Sound Has Ears
In the mercy of the more hollow sister A serene fog of moons sprinkled with plum the vexed haint of Quasimoto is patient her tongue leaps from her mouth like a tombstone three times Smooth as ash her favorite word is ‘apothecary’ the bliss in me like the interior of a melting fear as she moves time with an even glance the boorish anvil of rain as she leads me into a gully farther into the hollow sister’s carny lungs teaching me to hear in silence as hearts do
Copyright © 2019 by manuel arturo abreu. Originally published in Poem-a-Day on January 1, 2019, by the Academy of American Poets.

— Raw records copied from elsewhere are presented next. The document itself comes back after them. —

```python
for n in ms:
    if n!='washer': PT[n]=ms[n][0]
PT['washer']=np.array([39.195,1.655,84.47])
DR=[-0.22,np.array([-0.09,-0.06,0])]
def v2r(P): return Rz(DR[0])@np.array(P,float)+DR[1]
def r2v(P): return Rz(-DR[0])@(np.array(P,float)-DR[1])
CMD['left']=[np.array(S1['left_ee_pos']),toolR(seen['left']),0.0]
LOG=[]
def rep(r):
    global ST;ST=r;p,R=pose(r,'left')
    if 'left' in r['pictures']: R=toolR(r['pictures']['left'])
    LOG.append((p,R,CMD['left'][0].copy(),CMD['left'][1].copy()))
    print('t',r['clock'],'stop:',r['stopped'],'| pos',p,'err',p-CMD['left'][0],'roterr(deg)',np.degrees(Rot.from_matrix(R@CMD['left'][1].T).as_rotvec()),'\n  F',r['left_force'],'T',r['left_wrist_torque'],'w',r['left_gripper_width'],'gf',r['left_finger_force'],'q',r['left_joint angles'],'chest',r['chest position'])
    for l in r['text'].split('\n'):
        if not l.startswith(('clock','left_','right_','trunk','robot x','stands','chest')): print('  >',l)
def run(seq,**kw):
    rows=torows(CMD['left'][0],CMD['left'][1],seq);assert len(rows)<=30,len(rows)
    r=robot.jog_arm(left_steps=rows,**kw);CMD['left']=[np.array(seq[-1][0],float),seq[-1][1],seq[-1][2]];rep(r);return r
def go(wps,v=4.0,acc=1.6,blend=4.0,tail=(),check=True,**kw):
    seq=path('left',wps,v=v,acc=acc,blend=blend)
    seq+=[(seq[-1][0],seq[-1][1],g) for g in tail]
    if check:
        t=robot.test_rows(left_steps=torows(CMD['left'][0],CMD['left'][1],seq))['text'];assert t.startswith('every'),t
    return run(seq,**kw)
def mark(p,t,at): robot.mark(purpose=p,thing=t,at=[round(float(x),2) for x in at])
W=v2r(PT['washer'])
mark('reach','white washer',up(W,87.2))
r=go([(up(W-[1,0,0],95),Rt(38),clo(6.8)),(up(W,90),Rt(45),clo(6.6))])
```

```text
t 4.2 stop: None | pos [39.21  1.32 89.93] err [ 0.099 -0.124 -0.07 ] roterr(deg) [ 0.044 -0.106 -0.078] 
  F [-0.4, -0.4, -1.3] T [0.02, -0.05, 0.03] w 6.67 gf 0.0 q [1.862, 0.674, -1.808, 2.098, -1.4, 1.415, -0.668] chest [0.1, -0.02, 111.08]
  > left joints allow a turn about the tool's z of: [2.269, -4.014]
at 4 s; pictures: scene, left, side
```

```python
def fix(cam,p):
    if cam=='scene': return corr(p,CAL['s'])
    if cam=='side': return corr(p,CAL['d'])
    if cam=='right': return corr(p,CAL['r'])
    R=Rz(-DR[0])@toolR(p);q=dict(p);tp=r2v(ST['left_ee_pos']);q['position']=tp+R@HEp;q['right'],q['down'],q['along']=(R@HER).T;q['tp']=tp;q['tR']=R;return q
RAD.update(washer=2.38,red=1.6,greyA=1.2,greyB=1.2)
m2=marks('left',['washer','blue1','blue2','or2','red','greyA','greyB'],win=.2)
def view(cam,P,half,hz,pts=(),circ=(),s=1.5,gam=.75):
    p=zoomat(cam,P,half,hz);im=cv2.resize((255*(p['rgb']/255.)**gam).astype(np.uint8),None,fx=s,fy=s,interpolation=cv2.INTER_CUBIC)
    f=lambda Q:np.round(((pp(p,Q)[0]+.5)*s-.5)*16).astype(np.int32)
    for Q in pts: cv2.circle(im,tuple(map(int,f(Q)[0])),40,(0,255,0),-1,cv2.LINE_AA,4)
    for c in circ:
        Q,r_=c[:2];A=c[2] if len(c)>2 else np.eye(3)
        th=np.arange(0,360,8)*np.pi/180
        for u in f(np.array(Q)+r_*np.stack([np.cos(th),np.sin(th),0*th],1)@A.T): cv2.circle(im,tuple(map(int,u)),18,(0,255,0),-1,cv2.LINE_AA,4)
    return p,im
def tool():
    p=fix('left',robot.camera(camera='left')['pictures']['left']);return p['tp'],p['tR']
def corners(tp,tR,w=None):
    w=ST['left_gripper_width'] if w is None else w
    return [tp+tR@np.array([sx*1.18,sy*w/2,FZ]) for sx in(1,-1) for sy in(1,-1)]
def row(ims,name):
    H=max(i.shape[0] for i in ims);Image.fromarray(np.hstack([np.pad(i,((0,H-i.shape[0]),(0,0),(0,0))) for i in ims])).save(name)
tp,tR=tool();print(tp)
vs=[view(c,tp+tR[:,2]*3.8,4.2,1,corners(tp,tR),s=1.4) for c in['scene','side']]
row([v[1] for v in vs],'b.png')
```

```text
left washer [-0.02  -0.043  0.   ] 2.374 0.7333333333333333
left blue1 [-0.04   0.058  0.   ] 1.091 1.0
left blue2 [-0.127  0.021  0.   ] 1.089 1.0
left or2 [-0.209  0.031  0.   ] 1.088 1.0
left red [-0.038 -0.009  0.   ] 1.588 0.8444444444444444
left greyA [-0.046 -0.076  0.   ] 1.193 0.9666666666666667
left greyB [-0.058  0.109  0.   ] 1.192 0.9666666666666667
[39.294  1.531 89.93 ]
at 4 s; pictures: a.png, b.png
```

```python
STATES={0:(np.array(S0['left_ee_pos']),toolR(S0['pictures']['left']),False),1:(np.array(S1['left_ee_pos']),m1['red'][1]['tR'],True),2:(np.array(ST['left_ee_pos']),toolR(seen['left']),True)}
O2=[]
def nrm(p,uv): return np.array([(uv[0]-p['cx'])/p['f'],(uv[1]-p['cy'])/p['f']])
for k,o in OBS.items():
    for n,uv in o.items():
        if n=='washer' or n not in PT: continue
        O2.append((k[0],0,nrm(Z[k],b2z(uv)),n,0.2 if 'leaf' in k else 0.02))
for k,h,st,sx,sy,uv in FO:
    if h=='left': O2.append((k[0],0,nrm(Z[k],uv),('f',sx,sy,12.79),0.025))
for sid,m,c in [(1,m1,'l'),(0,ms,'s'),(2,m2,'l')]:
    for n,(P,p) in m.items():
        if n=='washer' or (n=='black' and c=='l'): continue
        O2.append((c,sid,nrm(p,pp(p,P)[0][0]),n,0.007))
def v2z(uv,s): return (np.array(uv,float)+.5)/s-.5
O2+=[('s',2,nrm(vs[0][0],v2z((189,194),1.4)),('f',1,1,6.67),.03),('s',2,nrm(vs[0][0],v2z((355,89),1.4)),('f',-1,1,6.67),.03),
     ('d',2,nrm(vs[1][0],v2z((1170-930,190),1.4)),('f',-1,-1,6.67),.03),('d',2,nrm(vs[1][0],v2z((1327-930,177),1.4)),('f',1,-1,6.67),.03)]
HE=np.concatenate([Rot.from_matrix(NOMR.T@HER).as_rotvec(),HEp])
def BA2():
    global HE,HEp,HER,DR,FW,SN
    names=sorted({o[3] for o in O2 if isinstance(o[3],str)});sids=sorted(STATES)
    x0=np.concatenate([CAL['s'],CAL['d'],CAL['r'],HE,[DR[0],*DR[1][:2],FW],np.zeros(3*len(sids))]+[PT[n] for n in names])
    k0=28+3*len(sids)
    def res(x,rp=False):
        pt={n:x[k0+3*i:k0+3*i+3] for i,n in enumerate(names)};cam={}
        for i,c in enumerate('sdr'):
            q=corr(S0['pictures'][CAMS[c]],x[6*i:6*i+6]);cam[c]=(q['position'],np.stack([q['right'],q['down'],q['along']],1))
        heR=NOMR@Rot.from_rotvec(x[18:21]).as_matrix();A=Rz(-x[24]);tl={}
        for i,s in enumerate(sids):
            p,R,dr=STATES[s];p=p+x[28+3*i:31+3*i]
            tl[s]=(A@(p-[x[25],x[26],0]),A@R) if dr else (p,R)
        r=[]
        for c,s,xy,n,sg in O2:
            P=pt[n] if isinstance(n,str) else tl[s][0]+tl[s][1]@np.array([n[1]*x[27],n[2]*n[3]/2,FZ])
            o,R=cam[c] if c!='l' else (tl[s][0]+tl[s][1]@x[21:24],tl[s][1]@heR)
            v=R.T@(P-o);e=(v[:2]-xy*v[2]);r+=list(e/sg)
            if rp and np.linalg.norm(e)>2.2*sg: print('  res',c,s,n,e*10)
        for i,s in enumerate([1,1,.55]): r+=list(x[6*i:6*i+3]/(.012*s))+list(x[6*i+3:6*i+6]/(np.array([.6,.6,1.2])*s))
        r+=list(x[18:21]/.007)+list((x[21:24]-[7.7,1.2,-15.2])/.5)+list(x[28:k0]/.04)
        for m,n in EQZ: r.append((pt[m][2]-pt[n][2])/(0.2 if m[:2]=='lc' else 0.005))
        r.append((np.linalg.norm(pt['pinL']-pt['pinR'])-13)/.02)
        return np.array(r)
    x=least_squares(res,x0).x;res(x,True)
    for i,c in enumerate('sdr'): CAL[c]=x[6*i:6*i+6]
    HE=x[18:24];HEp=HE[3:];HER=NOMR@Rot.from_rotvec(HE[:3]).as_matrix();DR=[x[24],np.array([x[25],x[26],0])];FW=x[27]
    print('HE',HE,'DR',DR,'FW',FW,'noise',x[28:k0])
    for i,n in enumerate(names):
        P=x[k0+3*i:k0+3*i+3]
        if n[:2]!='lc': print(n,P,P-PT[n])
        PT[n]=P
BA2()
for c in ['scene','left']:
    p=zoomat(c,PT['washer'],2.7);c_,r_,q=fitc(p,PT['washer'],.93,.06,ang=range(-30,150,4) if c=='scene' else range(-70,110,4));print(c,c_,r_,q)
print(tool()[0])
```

“‘Sound Has Ears’ imagines a journey into the body of a hollow cosmic sister, guided by a quirky witch named Quasimoto (spelled this way as a nod to American DJ and rapper Madlib's alter ego). The inward journey can serve as a dramatization of the general social need to return to embodiment, but I am more interested in this journey with respect to the title—the idea that sound itself can hear, that sensory input also senses us. Conversely, the dramatization here is of the empty center around which poles of binaries orbit, which I attempted to emphasize with 'polarized' or 'binarized' similes (living tongue moving like a tombstone, bliss felt as fear, etc). To me, there is a didactic element here, or at least an element of desire to be taught/led on the part of the lyric voice: to hear like a heart is to hear the way that sound hears.”